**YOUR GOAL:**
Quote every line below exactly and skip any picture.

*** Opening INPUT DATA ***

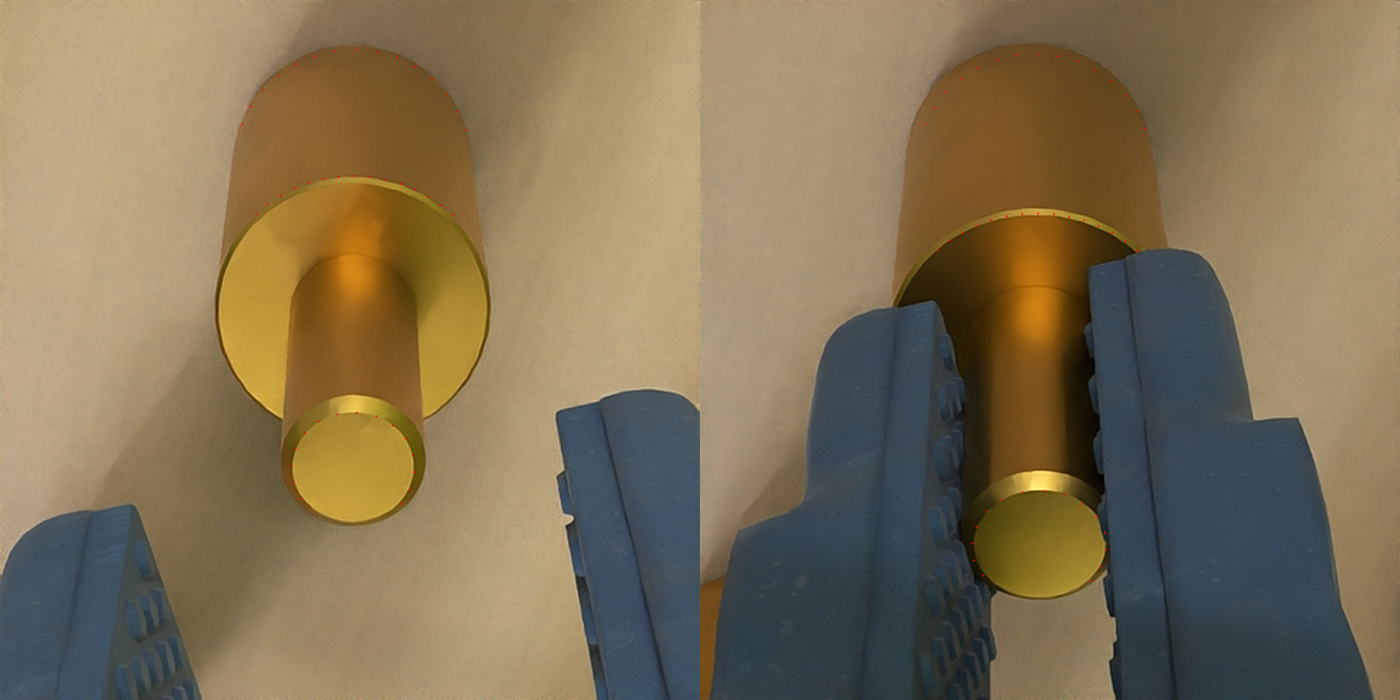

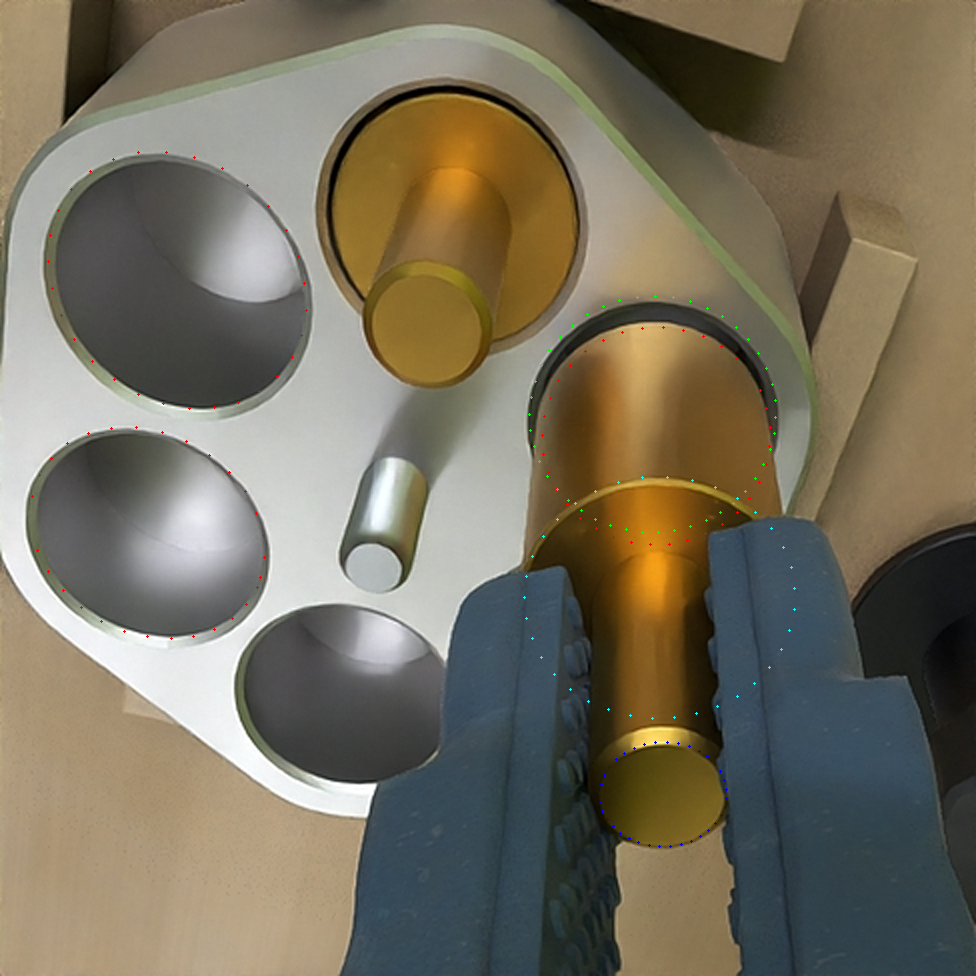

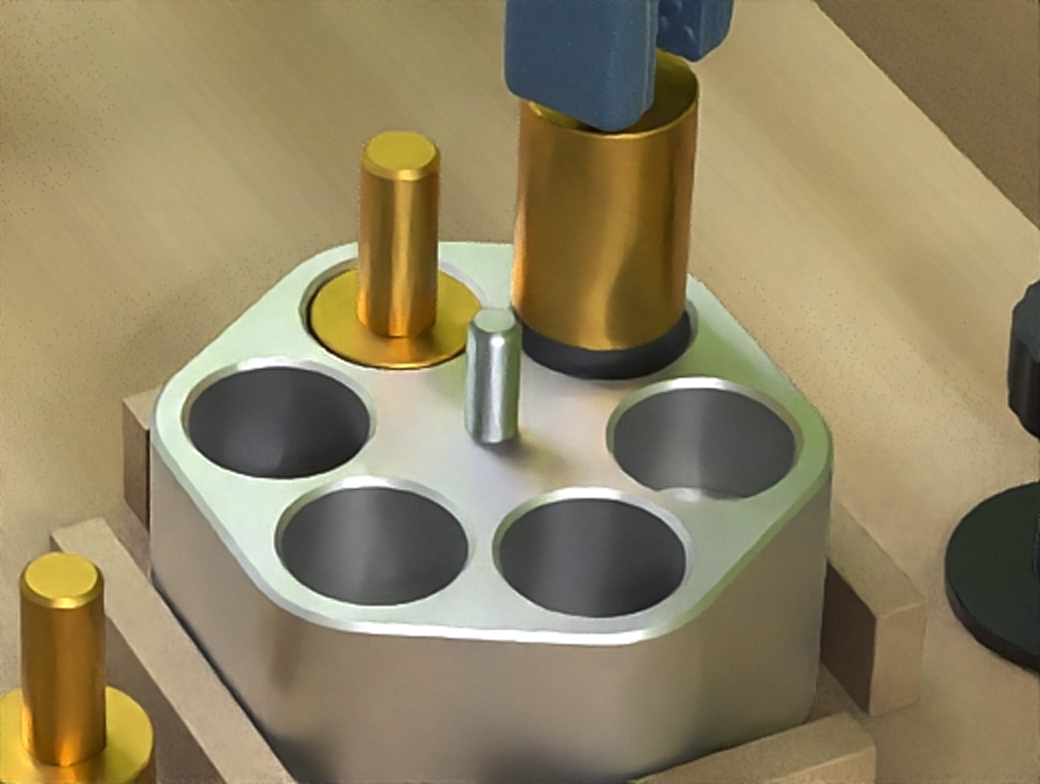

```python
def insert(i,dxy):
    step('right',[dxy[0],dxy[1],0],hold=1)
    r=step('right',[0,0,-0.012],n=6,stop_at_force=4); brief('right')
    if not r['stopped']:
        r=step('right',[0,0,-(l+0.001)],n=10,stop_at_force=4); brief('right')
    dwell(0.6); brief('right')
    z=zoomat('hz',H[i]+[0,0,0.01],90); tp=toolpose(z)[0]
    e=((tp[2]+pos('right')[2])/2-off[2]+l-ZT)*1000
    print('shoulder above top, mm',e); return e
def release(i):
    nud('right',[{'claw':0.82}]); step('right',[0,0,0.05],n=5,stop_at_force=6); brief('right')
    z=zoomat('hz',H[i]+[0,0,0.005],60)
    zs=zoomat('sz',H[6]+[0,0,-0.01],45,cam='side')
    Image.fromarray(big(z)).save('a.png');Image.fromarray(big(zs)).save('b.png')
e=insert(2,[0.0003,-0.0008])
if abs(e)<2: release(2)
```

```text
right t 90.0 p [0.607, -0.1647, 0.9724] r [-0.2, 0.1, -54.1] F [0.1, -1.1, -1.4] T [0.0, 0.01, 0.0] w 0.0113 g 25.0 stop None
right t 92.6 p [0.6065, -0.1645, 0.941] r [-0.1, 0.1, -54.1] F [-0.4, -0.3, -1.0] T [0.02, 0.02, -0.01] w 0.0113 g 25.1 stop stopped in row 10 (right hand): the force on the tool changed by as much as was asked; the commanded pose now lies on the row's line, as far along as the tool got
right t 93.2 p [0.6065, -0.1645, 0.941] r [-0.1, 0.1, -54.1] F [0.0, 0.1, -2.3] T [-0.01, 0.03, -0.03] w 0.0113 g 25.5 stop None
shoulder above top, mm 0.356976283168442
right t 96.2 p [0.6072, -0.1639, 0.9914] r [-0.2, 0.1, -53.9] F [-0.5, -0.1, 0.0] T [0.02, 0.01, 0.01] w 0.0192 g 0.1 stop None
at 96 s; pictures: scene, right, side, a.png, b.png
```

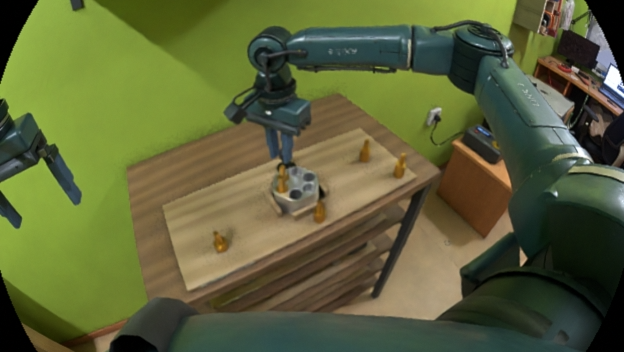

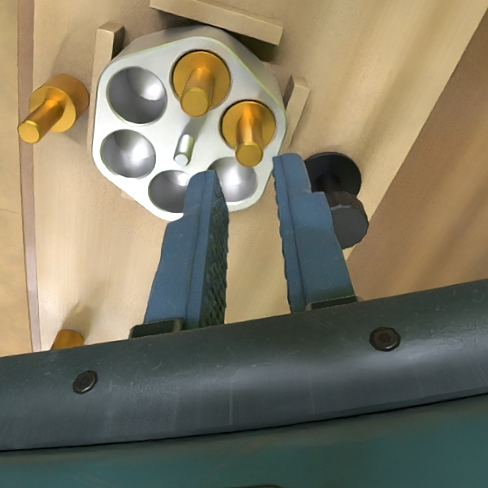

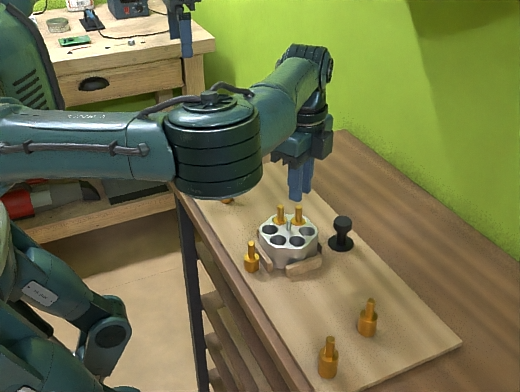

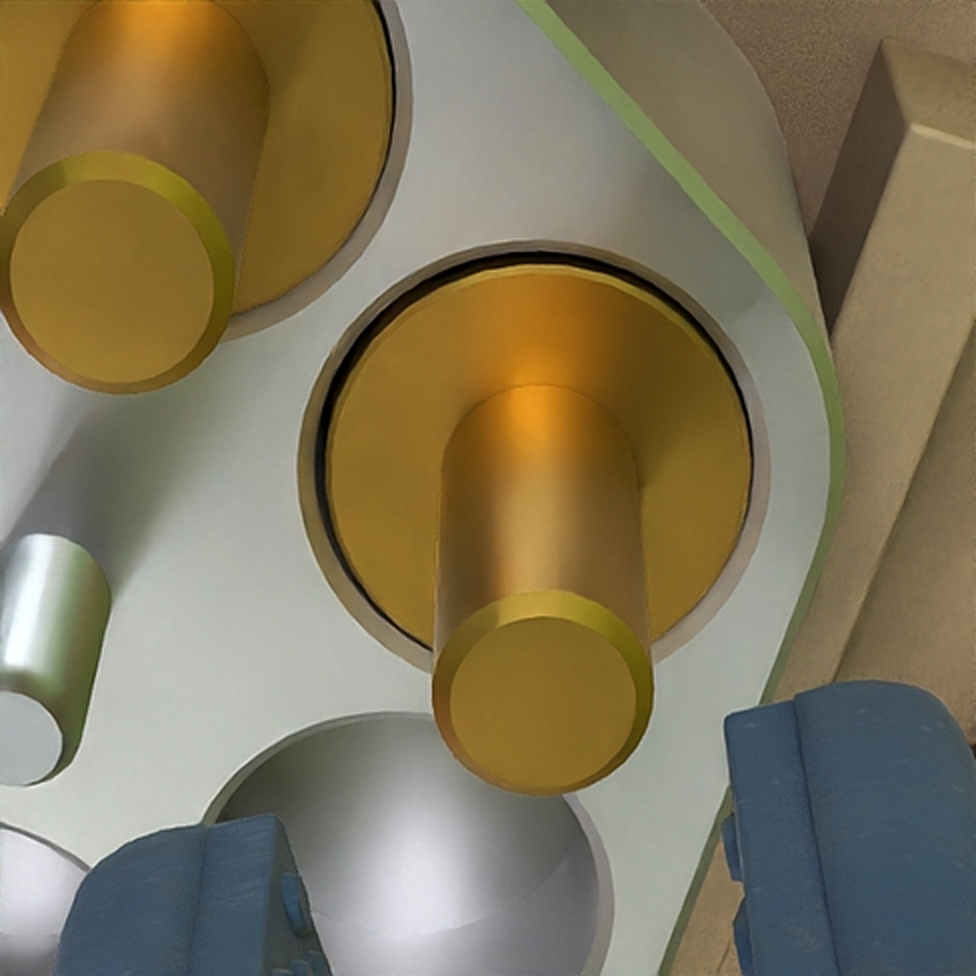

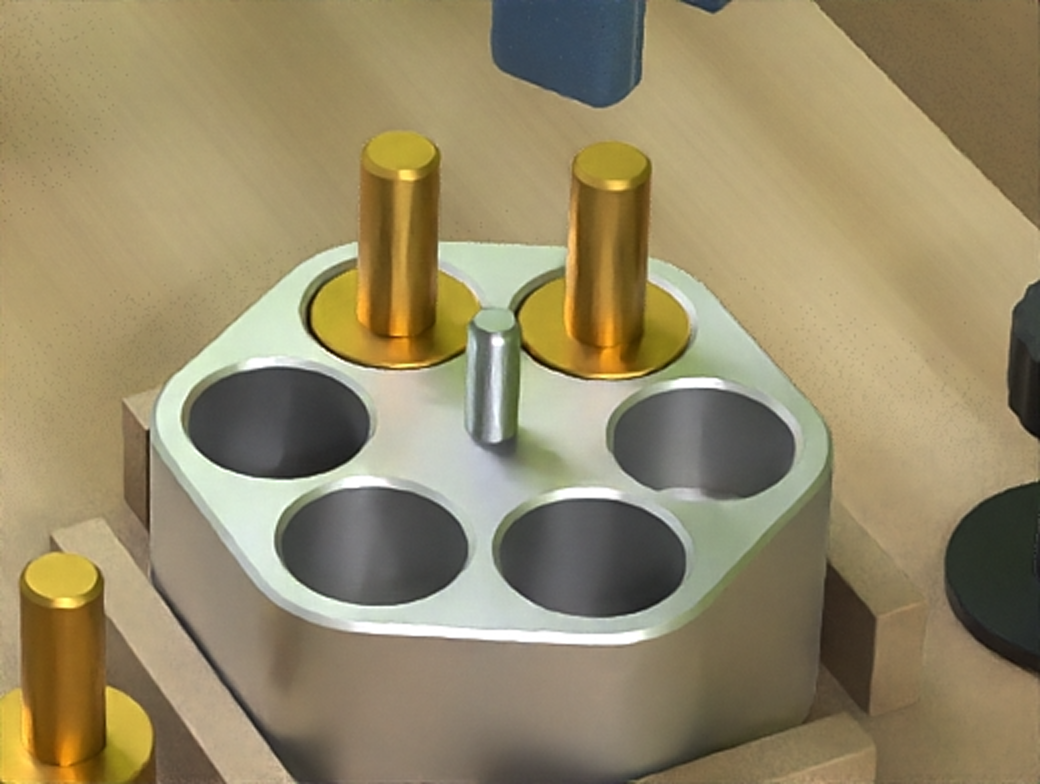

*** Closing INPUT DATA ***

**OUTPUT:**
```python
def insert(i,dxy):
    step('right',[dxy[0],dxy[1],0],hold=1)
    r=step('right',[0,0,-0.012],n=6,stop_at_force=4); brief('right')
    if not r['stopped']:
        r=step('right',[0,0,-(l+0.001)],n=10,stop_at_force=4); brief('right')
    dwell(0.6); brief('right')
    z=zoomat('hz',H[i]+[0,0,0.01],90); tp=toolpose(z)[0]
    e=((tp[2]+pos('right')[2])/2-off[2]+l-ZT)*1000
    print('shoulder above top, mm',e); return e
def release(i):
    nud('right',[{'claw':0.82}]); step('right',[0,0,0.05],n=5,stop_at_force=6); brief('right')
    z=zoomat('hz',H[i]+[0,0,0.005],60)
    zs=zoomat('sz',H[6]+[0,0,-0.01],45,cam='side')
    Image.fromarray(big(z)).save('a.png');Image.fromarray(big(zs)).save('b.png')
e=insert(2,[0.0003,-0.0008])
if abs(e)<2: release(2)
```

```text
right t 90.0 p [0.607, -0.1647, 0.9724] r [-0.2, 0.1, -54.1] F [0.1, -1.1, -1.4] T [0.0, 0.01, 0.0] w 0.0113 g 25.0 stop None
right t 92.6 p [0.6065, -0.1645, 0.941] r [-0.1, 0.1, -54.1] F [-0.4, -0.3, -1.0] T [0.02, 0.02, -0.01] w 0.0113 g 25.1 stop stopped in row 10 (right hand): the force on the tool changed by as much as was asked; the commanded pose now lies on the row's line, as far along as the tool got
right t 93.2 p [0.6065, -0.1645, 0.941] r [-0.1, 0.1, -54.1] F [0.0, 0.1, -2.3] T [-0.01, 0.03, -0.03] w 0.0113 g 25.5 stop None
shoulder above top, mm 0.356976283168442
right t 96.2 p [0.6072, -0.1639, 0.9914] r [-0.2, 0.1, -53.9] F [-0.5, -0.1, 0.0] T [0.02, 0.01, 0.01] w 0.0192 g 0.1 stop None
at 96 s; pictures: scene, right, side, a.png, b.png
```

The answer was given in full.